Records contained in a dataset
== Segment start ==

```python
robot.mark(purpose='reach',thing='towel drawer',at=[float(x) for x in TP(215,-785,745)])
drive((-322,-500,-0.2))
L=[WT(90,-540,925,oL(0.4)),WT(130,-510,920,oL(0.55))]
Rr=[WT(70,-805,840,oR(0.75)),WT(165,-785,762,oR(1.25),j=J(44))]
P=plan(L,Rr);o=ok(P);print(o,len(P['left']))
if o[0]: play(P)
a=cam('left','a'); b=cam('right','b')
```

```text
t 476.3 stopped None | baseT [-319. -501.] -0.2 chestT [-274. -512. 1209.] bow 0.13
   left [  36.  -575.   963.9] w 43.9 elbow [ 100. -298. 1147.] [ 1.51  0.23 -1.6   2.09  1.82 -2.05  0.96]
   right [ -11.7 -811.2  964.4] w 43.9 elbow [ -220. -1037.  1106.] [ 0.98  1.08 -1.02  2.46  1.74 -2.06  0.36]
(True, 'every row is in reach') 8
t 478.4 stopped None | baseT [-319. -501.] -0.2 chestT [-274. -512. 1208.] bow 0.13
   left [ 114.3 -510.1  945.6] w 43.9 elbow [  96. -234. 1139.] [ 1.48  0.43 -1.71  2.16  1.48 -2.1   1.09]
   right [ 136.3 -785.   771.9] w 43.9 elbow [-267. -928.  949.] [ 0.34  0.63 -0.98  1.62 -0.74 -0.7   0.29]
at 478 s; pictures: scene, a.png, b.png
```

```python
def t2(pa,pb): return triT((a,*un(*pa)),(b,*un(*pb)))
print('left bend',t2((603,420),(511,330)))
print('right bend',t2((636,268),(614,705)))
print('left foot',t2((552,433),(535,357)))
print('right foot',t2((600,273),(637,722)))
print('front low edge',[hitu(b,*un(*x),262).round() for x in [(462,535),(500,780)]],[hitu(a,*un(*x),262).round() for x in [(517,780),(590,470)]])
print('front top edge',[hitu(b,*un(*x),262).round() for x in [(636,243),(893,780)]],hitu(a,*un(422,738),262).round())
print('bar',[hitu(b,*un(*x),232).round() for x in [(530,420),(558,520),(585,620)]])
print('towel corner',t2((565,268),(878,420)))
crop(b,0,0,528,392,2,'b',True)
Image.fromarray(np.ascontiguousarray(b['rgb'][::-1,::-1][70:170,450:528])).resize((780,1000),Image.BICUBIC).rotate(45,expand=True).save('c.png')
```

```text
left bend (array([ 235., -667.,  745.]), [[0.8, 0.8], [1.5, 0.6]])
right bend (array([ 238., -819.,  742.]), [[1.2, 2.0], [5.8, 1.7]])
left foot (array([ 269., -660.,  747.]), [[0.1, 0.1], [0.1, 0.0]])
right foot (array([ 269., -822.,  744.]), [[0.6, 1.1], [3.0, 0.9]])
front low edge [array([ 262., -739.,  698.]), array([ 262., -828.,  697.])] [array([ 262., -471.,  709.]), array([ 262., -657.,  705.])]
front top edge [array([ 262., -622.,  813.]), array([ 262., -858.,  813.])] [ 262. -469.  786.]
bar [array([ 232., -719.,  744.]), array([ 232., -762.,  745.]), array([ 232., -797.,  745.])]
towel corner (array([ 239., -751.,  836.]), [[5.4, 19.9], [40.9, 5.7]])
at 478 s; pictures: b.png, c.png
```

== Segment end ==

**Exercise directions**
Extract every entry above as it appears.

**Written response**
```python
robot.mark(purpose='reach',thing='towel drawer',at=[float(x) for x in TP(215,-785,745)])
drive((-322,-500,-0.2))
L=[WT(90,-540,925,oL(0.4)),WT(130,-510,920,oL(0.55))]
Rr=[WT(70,-805,840,oR(0.75)),WT(165,-785,762,oR(1.25),j=J(44))]
P=plan(L,Rr);o=ok(P);print(o,len(P['left']))
if o[0]: play(P)
a=cam('left','a'); b=cam('right','b')
```

```text
t 476.3 stopped None | baseT [-319. -501.] -0.2 chestT [-274. -512. 1209.] bow 0.13
   left [  36.  -575.   963.9] w 43.9 elbow [ 100. -298. 1147.] [ 1.51  0.23 -1.6   2.09  1.82 -2.05  0.96]
   right [ -11.7 -811.2  964.4] w 43.9 elbow [ -220. -1037.  1106.] [ 0.98  1.08 -1.02  2.46  1.74 -2.06  0.36]
(True, 'every row is in reach') 8
t 478.4 stopped None | baseT [-319. -501.] -0.2 chestT [-274. -512. 1208.] bow 0.13
   left [ 114.3 -510.1  945.6] w 43.9 elbow [  96. -234. 1139.] [ 1.48  0.43 -1.71  2.16  1.48 -2.1   1.09]
   right [ 136.3 -785.   771.9] w 43.9 elbow [-267. -928.  949.] [ 0.34  0.63 -0.98  1.62 -0.74 -0.7   0.29]
at 478 s; pictures: scene, a.png, b.png
```

```python
def t2(pa,pb): return triT((a,*un(*pa)),(b,*un(*pb)))
print('left bend',t2((603,420),(511,330)))
print('right bend',t2((636,268),(614,705)))
print('left foot',t2((552,433),(535,357)))
print('right foot',t2((600,273),(637,722)))
print('front low edge',[hitu(b,*un(*x),262).round() for x in [(462,535),(500,780)]],[hitu(a,*un(*x),262).round() for x in [(517,780),(590,470)]])
print('front top edge',[hitu(b,*un(*x),262).round() for x in [(636,243),(893,780)]],hitu(a,*un(422,738),262).round())
print('bar',[hitu(b,*un(*x),232).round() for x in [(530,420),(558,520),(585,620)]])
print('towel corner',t2((565,268),(878,420)))
crop(b,0,0,528,392,2,'b',True)
Image.fromarray(np.ascontiguousarray(b['rgb'][::-1,::-1][70:170,450:528])).resize((780,1000),Image.BICUBIC).rotate(45,expand=True).save('c.png')
```

```text
left bend (array([ 235., -667.,  745.]), [[0.8, 0.8], [1.5, 0.6]])
right bend (array([ 238., -819.,  742.]), [[1.2, 2.0], [5.8, 1.7]])
left foot (array([ 269., -660.,  747.]), [[0.1, 0.1], [0.1, 0.0]])
right foot (array([ 269., -822.,  744.]), [[0.6, 1.1], [3.0, 0.9]])
front low edge [array([ 262., -739.,  698.]), array([ 262., -828.,  697.])] [array([ 262., -471.,  709.]), array([ 262., -657.,  705.])]
front top edge [array([ 262., -622.,  813.]), array([ 262., -858.,  813.])] [ 262. -469.  786.]
bar [array([ 232., -719.,  744.]), array([ 232., -762.,  745.]), array([ 232., -797.,  745.])]
towel corner (array([ 239., -751.,  836.]), [[5.4, 19.9], [40.9, 5.7]])
at 478 s; pictures: b.png, c.png
```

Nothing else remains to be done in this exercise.